The motions in the current case are the result of a lengthy discovery dispute.*fn1 Plaintiffs have sued Defendants, alleging Defendants misappropriated Plaintiffs' trade secrets which form the foundation of several of the Defendants' patents. Plaintiffs filed a motion to compel discovery on September 6, 2011. [Doc. No. 170.] Magistrate Judge Dembin denied Plaintiffs' motion on December 12, 2011, because Plaintiffs failed to describe their trade secrets with reasonable particularity. [Doc. No. 237.] Plaintiffs filed an Objection to the Order on January 9, 2012, arguing the Court incorrectly applied Cal. Civ. Code § 2019.210 in Federal Court. [Doc. No. 237.] In support of this objection, Plaintiffs filed an ex parte application for a motion for leave to file an amicus curiae brief by Roger Mr. Milgrim. [Doc. No. 237.] Plaintiffs also filed an ex parte motion for leave to file a reply and requesting a hearing on the objection. [Doc. No. 242.] At issue in the present order are the Plaintiffs' objection and ex parte applications.
Review Pursuant to 28 U.S.C. § 636(b) and Fed. R. Civ. P. 72(a) Magistrate judges may hear and determine pretrial matters pending before the court pursuant to 28 U.S.C. § 636(b). Eight motions are specified within 28 U.S.C. § 636(b)(1)(a) as dispositive, and generally the remaining categories of pre-trial motions are non-dispositive. District court review of magistrate judge orders on non-dispositive motions is limited. A district judge may reconsider a magistrate judge's ruling on a non-dispositive motion only "where it has been shown that the magistrate [judge]'s order is clearly erroneous or contrary to law." 28 U.S.C. § 636(b)(1)(A); see also Fed. R. Civ. P. 72(a); Grimes v. City and County of San Francisco, 951 F.2d 236, 240 (9th Cir. 1991). "[T]he clearly erroneous standard applies to the magistrate judge's . . . discretionary decisions[.]" SLPR, LLC, 2010 U.S. Dist. LEXIS 89247 at *4 (internal citations and quotations omitted). "Under this standard of review, a magistrate [judge]'s order is 'clearly erroneous' if, after considering all of the evidence, the district court is left with the definite and firm conviction that a mistake has been committed, and the order is 'contrary to law' when it fails to apply or misapplies relevant statutes, case law or rules of procedure." Yent v. Baca, 2002 WL 32810316, at *2 (C.D. Cal. 2002).

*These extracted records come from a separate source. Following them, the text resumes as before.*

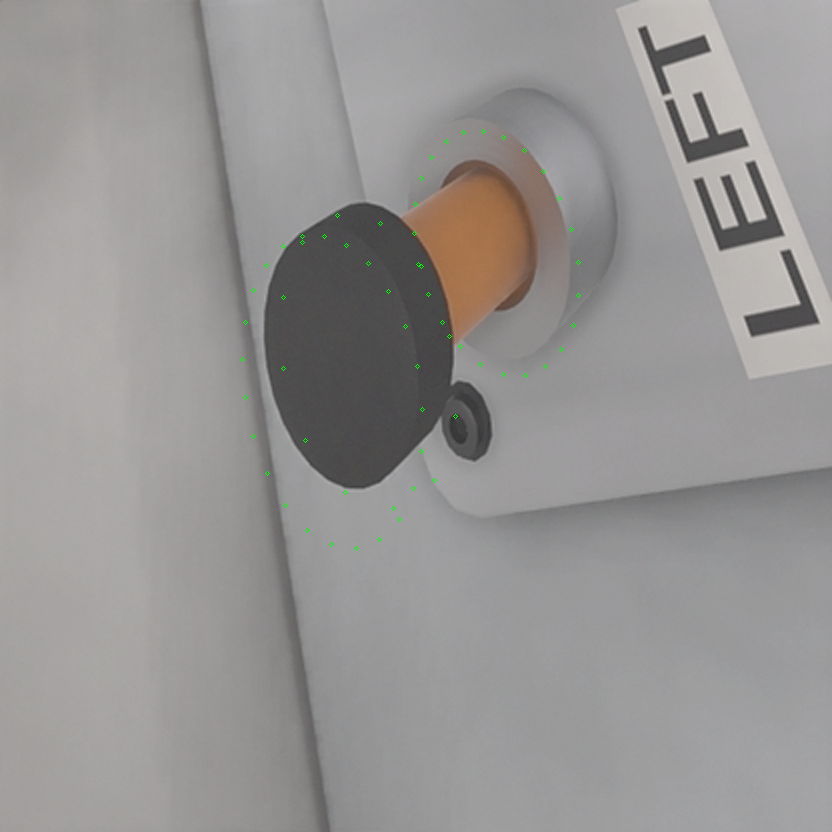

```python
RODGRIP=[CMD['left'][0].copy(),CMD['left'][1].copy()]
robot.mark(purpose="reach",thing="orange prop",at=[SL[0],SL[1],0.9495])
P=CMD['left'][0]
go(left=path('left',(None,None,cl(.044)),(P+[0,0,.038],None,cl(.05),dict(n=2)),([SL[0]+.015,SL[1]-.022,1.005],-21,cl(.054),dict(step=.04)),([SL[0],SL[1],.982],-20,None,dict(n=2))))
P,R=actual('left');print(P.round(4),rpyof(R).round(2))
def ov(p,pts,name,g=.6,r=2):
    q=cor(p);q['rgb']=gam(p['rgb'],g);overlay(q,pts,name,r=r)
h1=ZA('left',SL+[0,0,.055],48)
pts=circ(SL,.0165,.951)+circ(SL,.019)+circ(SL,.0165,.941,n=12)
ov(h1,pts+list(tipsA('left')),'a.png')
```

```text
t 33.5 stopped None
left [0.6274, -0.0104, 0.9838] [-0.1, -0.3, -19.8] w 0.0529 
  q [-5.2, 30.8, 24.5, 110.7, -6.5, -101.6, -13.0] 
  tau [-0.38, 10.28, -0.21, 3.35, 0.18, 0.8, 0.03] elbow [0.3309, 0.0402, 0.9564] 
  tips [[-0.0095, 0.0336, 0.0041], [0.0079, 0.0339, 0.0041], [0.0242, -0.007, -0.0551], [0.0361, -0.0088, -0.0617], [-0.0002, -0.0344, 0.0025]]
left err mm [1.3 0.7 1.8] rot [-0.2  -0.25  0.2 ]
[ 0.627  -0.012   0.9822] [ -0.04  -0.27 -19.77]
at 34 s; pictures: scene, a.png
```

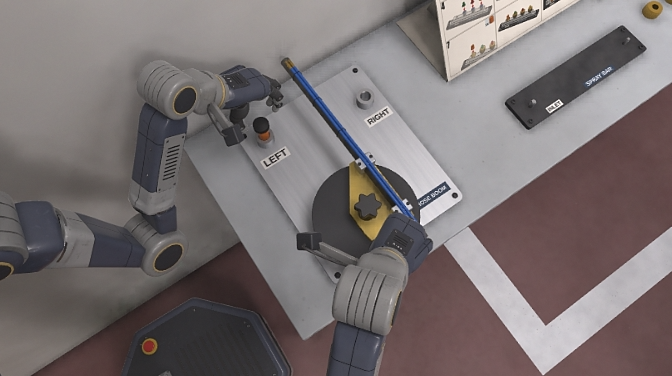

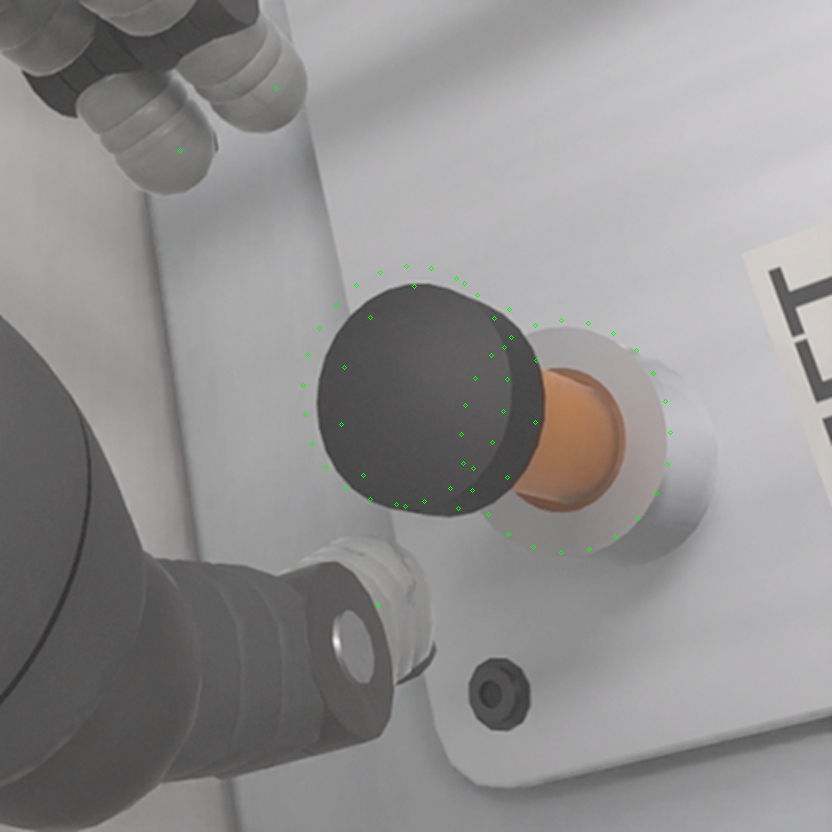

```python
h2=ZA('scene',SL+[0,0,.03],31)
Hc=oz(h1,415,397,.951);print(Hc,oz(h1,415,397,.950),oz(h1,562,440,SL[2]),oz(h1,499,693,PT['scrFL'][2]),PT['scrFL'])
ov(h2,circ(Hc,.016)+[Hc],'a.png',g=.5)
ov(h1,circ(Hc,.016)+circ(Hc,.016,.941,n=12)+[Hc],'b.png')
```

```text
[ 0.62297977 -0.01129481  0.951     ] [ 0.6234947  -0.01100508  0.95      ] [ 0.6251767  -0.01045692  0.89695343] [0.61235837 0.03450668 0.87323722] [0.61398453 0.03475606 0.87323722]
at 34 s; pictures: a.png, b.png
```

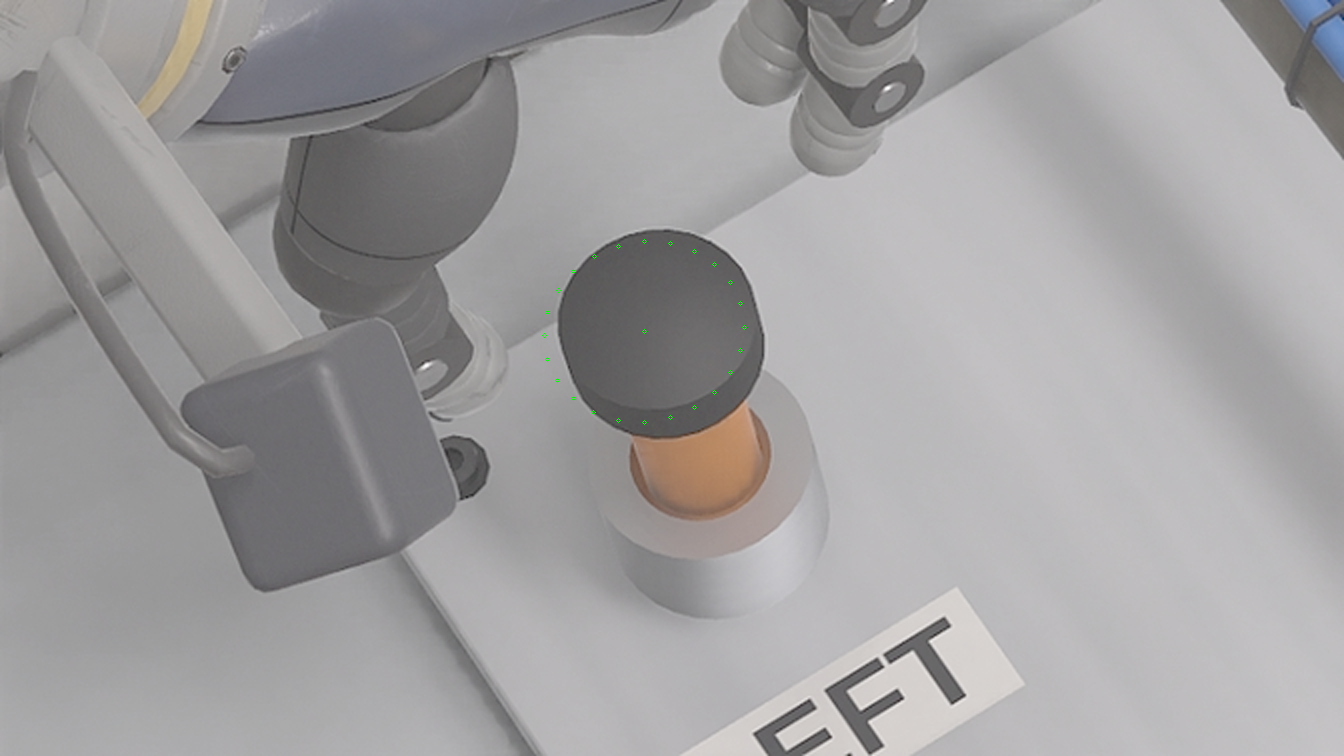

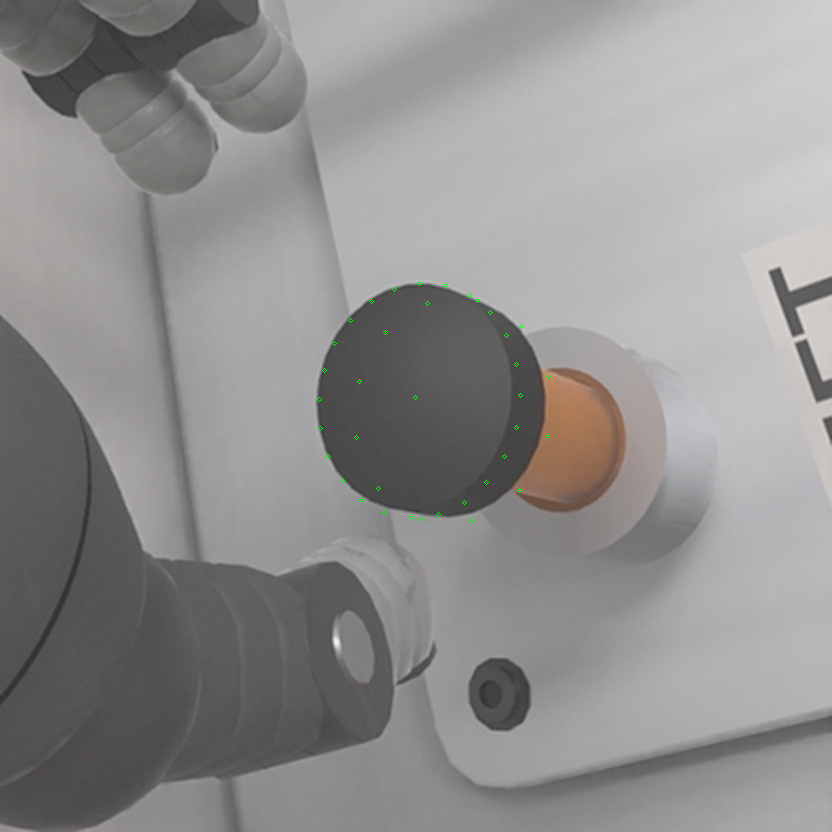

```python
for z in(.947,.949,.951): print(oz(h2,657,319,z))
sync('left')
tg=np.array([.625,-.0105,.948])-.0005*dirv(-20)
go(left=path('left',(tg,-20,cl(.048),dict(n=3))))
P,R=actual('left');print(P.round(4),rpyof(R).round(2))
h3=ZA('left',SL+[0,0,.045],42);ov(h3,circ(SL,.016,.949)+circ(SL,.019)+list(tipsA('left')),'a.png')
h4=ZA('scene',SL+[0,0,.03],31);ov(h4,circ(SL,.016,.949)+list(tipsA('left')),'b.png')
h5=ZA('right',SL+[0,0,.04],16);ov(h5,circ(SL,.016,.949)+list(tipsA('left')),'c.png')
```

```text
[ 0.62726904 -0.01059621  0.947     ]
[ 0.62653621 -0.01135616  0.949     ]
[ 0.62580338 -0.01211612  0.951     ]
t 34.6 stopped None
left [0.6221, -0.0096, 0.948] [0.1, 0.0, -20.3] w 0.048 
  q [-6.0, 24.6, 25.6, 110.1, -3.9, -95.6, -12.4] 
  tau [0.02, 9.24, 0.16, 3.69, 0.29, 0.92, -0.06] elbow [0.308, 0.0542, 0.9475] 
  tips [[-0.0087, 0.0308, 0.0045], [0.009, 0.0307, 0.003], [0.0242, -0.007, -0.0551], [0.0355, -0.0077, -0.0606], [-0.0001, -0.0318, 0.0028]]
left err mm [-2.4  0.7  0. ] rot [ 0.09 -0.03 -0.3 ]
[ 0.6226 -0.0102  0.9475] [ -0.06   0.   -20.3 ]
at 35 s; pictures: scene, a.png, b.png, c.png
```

Discovery orders are ordinarily considered non-dispositive because
they do not have the effect of dismissing a cause of action.
Maisonville v. F2 Am., Inc., 902 F.2d 746, 748 (9th Cir. 1990). Due to
discovery motions' non-dispositive nature, decisions by a magistrate
judge regarding the scope and nature of discovery are "afforded broad
discretion." Brighton Collectibles, Inc. v. Marc Chantal USA,
, 2008 U.S. Dist. LEXIS 21530, *2 (S.D. Cal. March 18, 2008).
Accordingly, a district court may reconsider a magistrate judge's
ruling on a discovery motion under the appropriate clearly erroneous
or contrary to law standard. Under this standard, a district court
overturns a magistrate judge's ruling only if the district court
finds, with firm conviction, a mistake was made or that the magistrate
judge misinterpreted or misapplied the appropriate law.*fn2
"This essentially amounts to an abuse of discretion
standard." SLPR, LLC v. San Diego Unified Port Dist., 2010 U.S. Dist.
LEXIS 89247 at *4 (S.D. Cal. August 27, 2010). "The reviewing court
may not simply substitute its judgment for that of the deciding
court." Grimes, 951 F.2d at 241.
Plaintiffs' object to Magistrate Judge Dembin's Order Denying Motion to Compel on two grounds. The Plaintiffs argue: (1) that the Court incorrectly applied a state law of procedure in federal court and (2) that the Court incorrectly found that Plaintiffs did not describe their trade secrets with reasonable particularity pursuant to Cal. Civ. Code § 2019.210. As a preliminary matter, the Court will first determine the appropriate standard of review.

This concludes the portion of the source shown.